Il Pil frena anche al Nord
Un brutto segnale per l'economia arriva dal Rapporto della Banca d'Italia
di Enrico Cisnetto - 18 novembre 2018
Un vento gelido soffia nel Nord Italia, e rischia di travolgere tutto il Paese. L’economia italiana è in frenata non solo a livello complessivo, ma anche nelle regioni da sempre più dinamiche, dal Piemonte alla Lombardia, dal Veneto all’Emilia Romagna. Secondo il Rapporto su le “Economie Regionali” della Banca d’Italia, se nel 2017 la crescita economica ha interessato tutte le aree del Paese, nel 2018 si è prima arrestata nel Centro, poi nel Nordest, la locomotiva che prima di tutti, tra gennaio e marzo del 2013, aveva agganciato la ripresa, totalizzando alla fine una crescita cumulata del pil del 6,7%. Allora il Nordovest ripartì un trimestre dopo, sommando alla fine un +5,3%. Stessi tempi di reazione per il Centro, che però alla fine ha recuperato soltanto un misero +2,8%. Per ultimo, e solo a inizio 2015, era ripartito il Sud, con una crescita complessiva del 3,8%. Non a caso, rispetto al reddito pre crisi mondiale (2007), il Settentrione è indietro di “solo” quattro punti percentuali, mentre il Meridione ancora di nove. Ecco, di fronte alla stagnazione registrata dall’Istat nel terzo trimestre e alla previsione che gli ultimi tre mesi dell’anno possano registrare un arretramento, premessa di una recessione, è preoccupante vedere che, mentre Centro e Sud conservano il segno positivo, a fermarsi sia proprio la parte geografica da sempre più dinamica, che ha sempre anticipato, anche temporalmente, il trend del resto del Paese. Perché se la locomotiva deraglia, si porta dietro tutto il treno.
Per questo, con Veneto e Friuli a crescita zero, in particolare per la frenata dell’export, giovedì il ministro Tria ha dovuto registrare il lamento di Confindustria Padova, che accusa il governo di aver provocato una stagnazione che non trova riscontro altrove in Europa. E per il Piemonte è anche peggio: Bankitalia la considera la regione con la “dinamica più debole”, perché territorio anagraficamente vecchio e scarsamente qualificato. E poi c’è la Liguria che va a picco: dal 2007 il suo pil è calato del 12,5%, ancor di più di Sud e Isole (-10,7%) e quasi il doppio della media italiana (-6,8%). Quanto alla Lombardia, a preoccupare è la produzione industriale. In particolare a Brescia, terza provincia europea per specializzazione manifatturiera, dove il brusco rallentamento della metallurgia (-4,6%) e della meccanica (-4,4%) ha indotto il presidente degli industriali, Giuseppe Pasini, a lanciare un grido d’allarme.

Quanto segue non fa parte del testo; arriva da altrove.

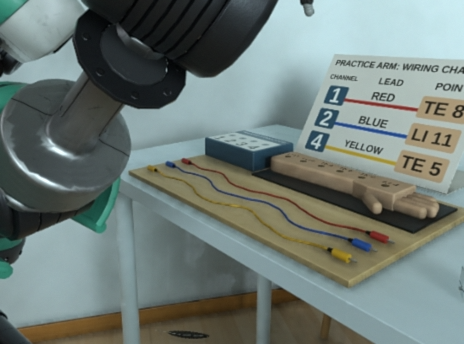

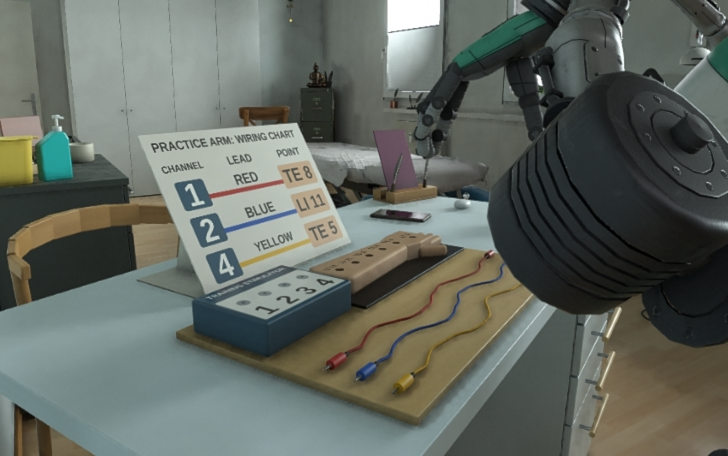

Scendendo verso sud, non gira meglio in Emilia Romagna. Nel primo semestre gli indicatori economici sono aumentati a ritmi inferiori rispetto allo stesso periodo del 2017: la produzione industriale del 2,6% rispetto al 3%, le esportazioni del 5,6% rispetto al 6,7%. Il problema è che anche qui gli imprenditori sono pessimisti, visto che ad inizio anno il pil regionale per il 2018 era previsto all’1,7%, mentre adesso è sperabile che faccia l’1,2%. Così si mettono in conto minori investimenti, tanto che nel 2019 è previsto un ulteriore rallentamento.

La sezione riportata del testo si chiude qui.